The approval is an accelerated one based on early data. Merck, the company that makes Keytruda, is required to submit additional data to the FDA to secure a full approval of the drug for this indication, including collecting data on at least 20 pediatric patients. Pediatric patients were not part of the trial but were included in the FDA approval. But it is unclear how many patients will need to be included and which tumor types will be studied.
For Kuderer, the accelerated approval is only a first step. “The trial included few or no patients with high TMB for many tumor types of interest, and we still need to study responses in larger numbers of patients for most tumor types to reliably understand which patients are most likely to respond to the drug,” she says. Kuderer points out that the medical community needs to see additional data to better define what should be considered high TMB in each tumor type. Prior studies have shown that some tumor types show a reasonable chance to respond to immunotherapy only at higher TMB levels than the threshold of 10 or more mutations per million base pairs used in the FDA approval.

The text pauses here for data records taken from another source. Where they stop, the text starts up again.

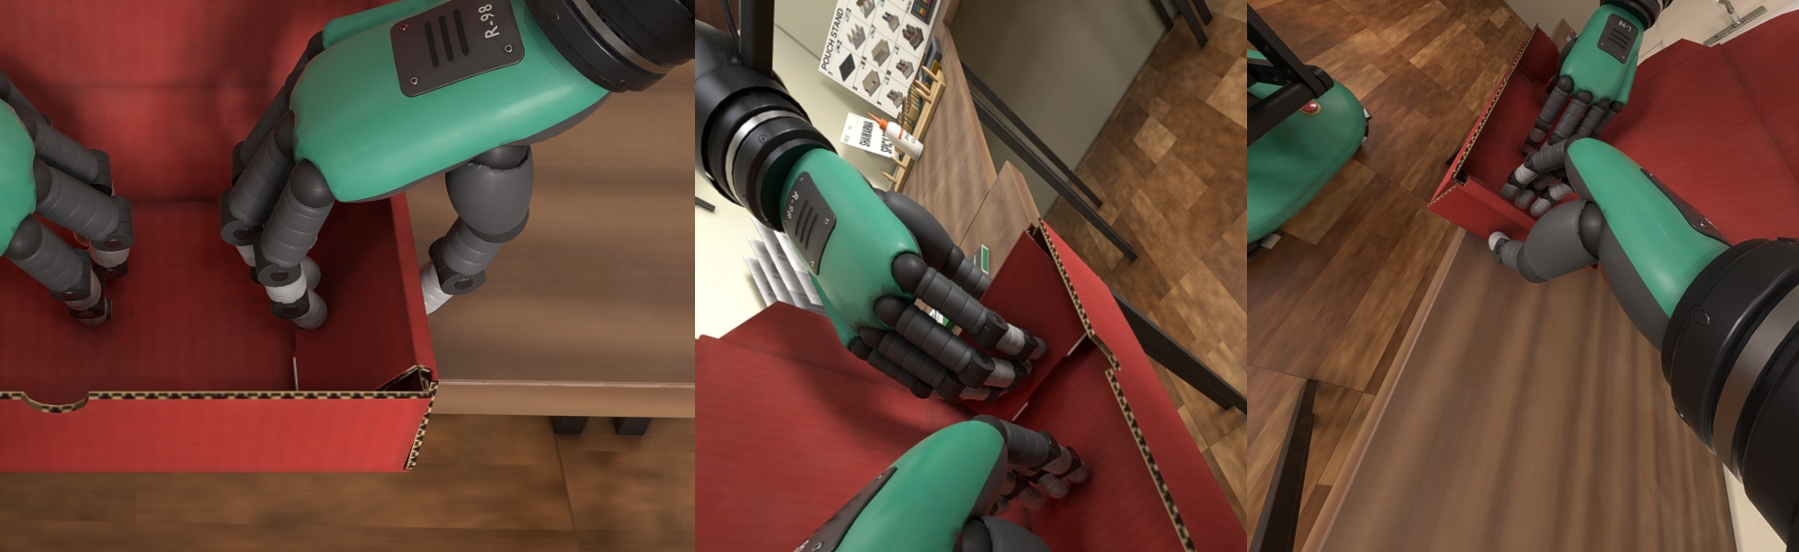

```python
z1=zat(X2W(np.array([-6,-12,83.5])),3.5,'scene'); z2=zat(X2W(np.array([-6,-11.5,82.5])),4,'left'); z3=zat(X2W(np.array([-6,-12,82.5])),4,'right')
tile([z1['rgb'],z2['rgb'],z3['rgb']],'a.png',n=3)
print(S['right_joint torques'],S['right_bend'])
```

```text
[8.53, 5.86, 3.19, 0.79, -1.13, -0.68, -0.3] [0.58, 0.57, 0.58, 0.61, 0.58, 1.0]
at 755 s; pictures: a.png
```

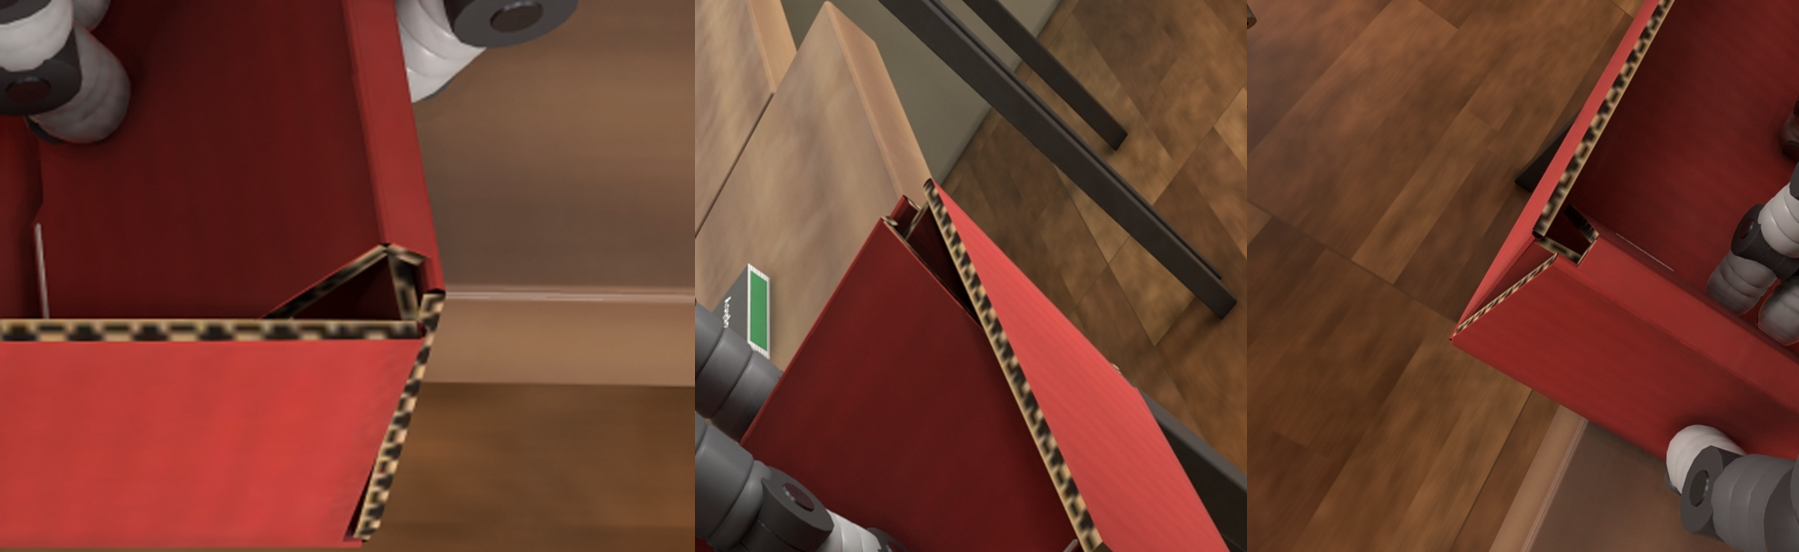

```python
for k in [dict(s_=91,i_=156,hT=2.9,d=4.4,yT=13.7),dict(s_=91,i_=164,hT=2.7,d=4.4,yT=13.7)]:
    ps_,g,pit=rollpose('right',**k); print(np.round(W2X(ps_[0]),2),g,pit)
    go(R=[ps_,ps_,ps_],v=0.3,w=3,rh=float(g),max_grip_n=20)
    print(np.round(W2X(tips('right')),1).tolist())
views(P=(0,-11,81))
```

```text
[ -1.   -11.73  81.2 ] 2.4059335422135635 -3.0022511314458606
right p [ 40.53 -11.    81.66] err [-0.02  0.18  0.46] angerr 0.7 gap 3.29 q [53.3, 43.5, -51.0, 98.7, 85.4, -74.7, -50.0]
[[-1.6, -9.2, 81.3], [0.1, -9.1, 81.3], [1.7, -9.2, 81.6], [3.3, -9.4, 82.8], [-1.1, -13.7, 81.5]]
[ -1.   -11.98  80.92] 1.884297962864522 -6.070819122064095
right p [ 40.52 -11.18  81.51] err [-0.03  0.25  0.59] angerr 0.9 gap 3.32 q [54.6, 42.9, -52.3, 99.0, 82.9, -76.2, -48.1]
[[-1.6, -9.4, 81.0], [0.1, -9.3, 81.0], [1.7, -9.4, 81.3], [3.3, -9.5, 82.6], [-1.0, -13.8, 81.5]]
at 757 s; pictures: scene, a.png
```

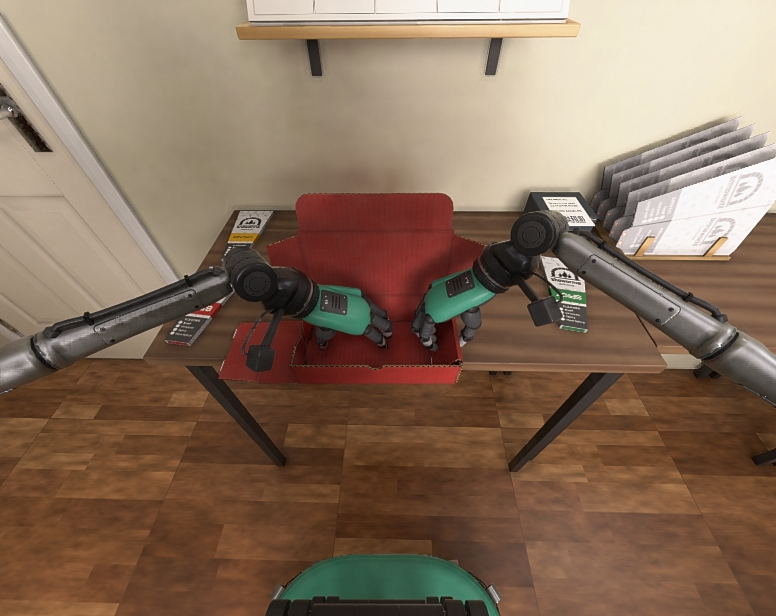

Vinay Prasad, a medical oncologist at the University of California, San Francisco, and Alfredo Addeo, an oncologist at the Geneva University Hospital in Switzerland, criticized the approval in an editorial published in the September 2020 issue of the Annals of Oncology, laying out twelve reasons why the FDA’s decision was unwise.

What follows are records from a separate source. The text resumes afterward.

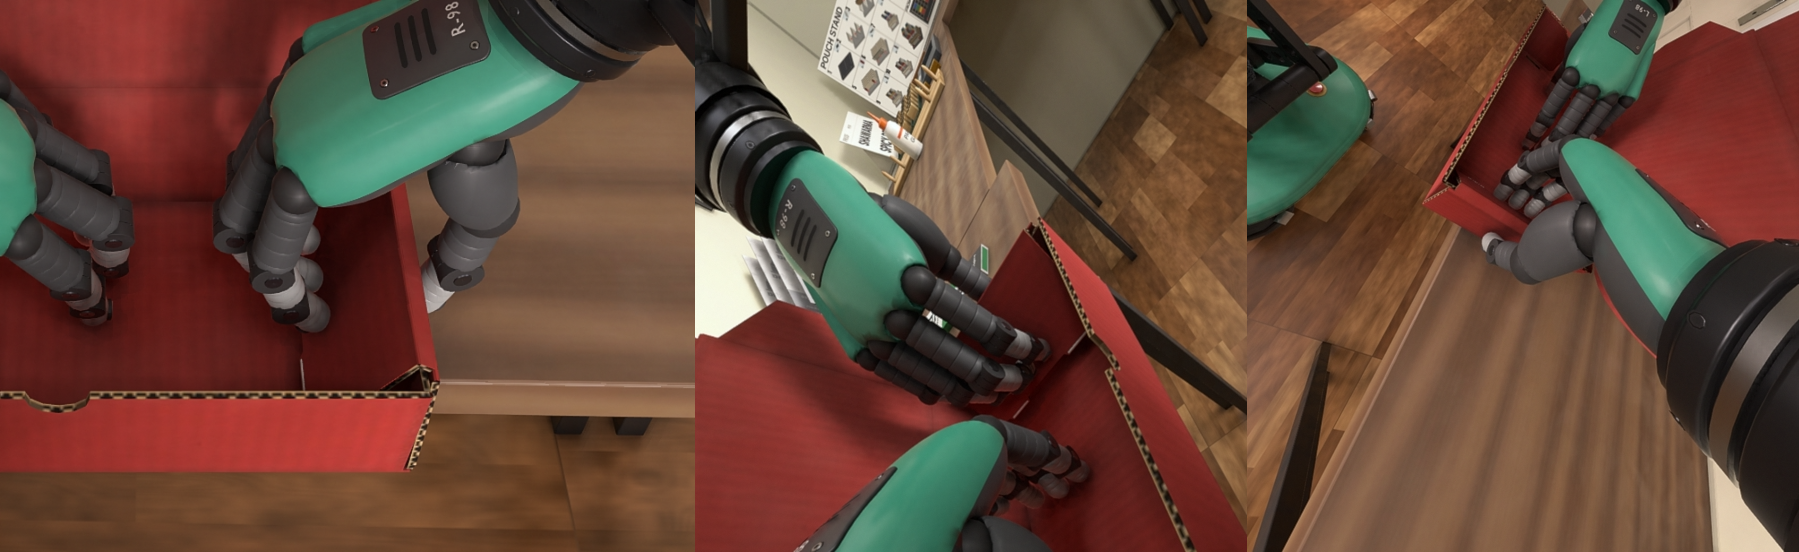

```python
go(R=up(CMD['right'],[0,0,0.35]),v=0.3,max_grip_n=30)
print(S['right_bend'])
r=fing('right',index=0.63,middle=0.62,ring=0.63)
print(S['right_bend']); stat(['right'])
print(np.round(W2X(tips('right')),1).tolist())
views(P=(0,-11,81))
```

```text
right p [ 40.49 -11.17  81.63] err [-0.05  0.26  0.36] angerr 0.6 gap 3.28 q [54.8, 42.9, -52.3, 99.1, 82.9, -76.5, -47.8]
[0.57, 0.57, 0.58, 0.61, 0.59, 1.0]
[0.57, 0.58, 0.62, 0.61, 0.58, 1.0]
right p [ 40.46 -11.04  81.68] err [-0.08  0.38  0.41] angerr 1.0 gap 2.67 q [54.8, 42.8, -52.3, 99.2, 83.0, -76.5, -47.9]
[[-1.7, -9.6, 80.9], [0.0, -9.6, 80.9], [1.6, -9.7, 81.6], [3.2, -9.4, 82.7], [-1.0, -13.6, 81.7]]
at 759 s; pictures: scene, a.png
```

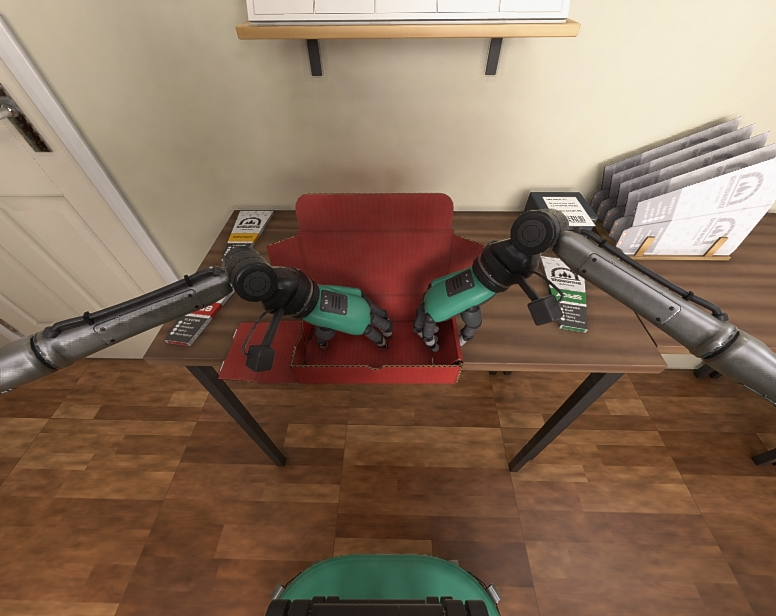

An important omission, argues Prasad, is the lack of meaningful data on frequently occurring cancer types. Prasad gives the example of a prostate cancer patient whose cancer meets the definition of high TMB and who has limited options for therapy. “Should I give the patient [Keytruda] or another drug? I do not know. Keytruda is approved for this patient but there is no trial data on prostate cancer.” Prasad adds that the answer will not likely ever be available because of the limited requirement of the manufacturer to follow up and test patients with a wide range of tumor types.
An additional criticism involves the survival results from the phase II trial. The median overall survival was actually higher in the patients who did not have a high TMB, for whom the drug is not approved. These patients who did not have high TMB and took Keytruda lived a median 13 months, compared to 11.7 months for people with high TMB who took Keytruda.
With the high cost of Keytruda—which has a list price of more than $165,000 over the course of a year—oncologists and patients have a right to know whether a patient is likely to respond to therapy before prescribing the drug, Prasad says.
“This is the absolutely lowest bar for drug approval, allowing a company to sell their expensive drugs,” Prasad told Cancer Today. “Which patients will benefit from receiving this therapy? We really don’t know. The study results do not provide useful information for oncologists to make good therapeutic decisions for their patients.”